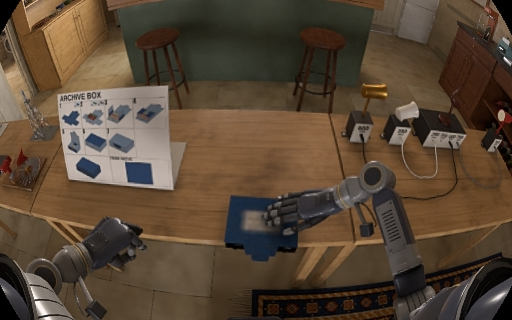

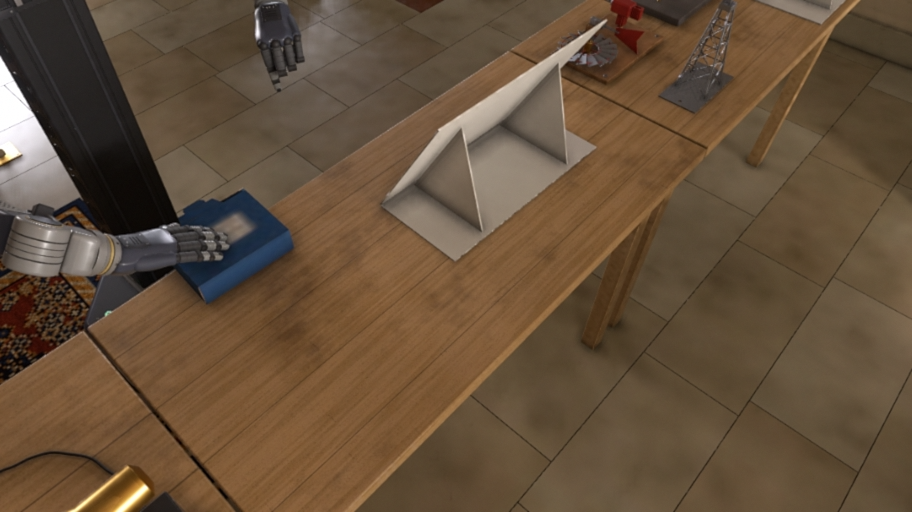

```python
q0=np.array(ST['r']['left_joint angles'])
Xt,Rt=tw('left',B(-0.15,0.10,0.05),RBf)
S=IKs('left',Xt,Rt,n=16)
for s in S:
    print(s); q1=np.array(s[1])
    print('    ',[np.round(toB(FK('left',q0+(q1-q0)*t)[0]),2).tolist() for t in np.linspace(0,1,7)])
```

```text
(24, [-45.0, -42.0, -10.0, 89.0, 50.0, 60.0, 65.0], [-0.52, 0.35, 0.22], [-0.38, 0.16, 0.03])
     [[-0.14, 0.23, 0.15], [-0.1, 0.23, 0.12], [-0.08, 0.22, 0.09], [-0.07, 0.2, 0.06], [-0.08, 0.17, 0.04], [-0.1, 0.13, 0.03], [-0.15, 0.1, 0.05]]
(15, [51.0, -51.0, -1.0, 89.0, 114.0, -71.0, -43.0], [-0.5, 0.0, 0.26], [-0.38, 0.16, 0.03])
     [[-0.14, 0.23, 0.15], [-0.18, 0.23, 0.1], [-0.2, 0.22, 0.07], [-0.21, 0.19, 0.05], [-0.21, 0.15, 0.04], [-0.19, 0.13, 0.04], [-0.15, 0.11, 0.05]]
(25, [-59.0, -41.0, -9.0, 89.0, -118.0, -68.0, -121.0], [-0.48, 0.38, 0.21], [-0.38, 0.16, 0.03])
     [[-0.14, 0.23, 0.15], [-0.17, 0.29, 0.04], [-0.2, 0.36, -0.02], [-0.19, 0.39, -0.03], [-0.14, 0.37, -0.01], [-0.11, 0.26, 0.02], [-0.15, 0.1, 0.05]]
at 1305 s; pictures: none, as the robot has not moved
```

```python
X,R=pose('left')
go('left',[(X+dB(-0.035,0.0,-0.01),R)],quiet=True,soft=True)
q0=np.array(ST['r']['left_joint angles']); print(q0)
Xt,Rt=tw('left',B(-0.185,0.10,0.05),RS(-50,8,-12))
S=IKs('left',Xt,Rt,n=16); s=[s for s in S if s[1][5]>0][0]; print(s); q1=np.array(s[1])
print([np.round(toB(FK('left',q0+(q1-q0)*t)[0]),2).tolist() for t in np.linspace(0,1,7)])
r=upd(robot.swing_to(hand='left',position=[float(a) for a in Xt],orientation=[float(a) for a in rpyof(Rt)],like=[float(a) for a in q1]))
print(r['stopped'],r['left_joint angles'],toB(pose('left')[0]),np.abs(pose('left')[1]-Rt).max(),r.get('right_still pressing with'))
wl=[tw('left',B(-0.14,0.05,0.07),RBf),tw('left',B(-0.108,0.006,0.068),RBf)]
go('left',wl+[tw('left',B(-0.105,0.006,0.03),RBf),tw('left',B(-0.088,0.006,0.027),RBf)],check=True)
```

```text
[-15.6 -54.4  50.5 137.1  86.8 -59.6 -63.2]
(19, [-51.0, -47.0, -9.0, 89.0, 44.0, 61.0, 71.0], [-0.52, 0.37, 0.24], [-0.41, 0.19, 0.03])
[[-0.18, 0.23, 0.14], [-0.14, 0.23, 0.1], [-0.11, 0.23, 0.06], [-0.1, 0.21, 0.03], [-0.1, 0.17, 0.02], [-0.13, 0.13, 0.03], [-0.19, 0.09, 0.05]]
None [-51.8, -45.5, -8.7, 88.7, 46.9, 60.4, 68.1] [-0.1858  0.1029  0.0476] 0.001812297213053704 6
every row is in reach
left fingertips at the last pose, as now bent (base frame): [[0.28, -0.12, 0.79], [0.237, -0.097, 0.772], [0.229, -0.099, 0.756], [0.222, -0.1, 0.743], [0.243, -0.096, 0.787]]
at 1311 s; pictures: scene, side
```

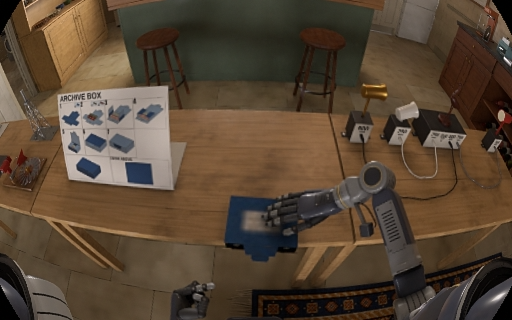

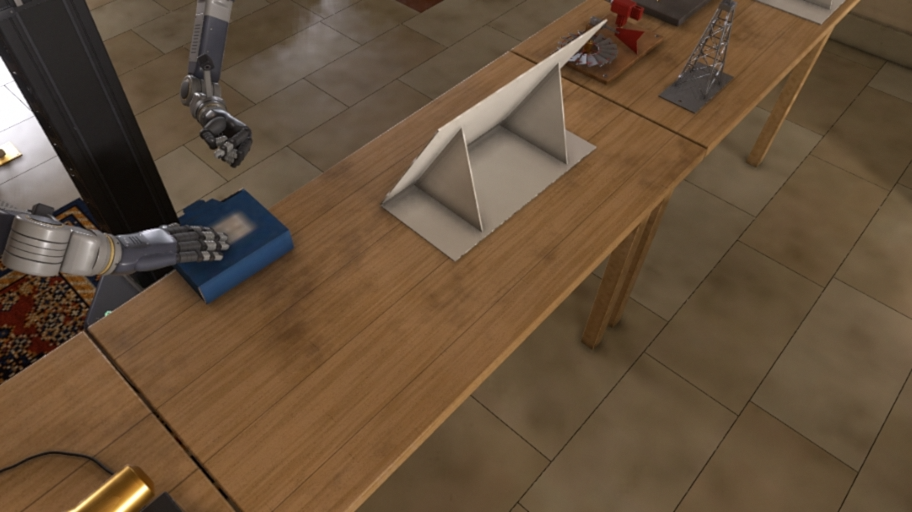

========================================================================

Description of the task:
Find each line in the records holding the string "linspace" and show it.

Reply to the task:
    print('    ',[np.round(toB(FK('left',q0+(q1-q0)*t)[0]),2).tolist() for t in np.linspace(0,1,7)])
print([np.round(toB(FK('left',q0+(q1-q0)*t)[0]),2).tolist() for t in np.linspace(0,1,7)])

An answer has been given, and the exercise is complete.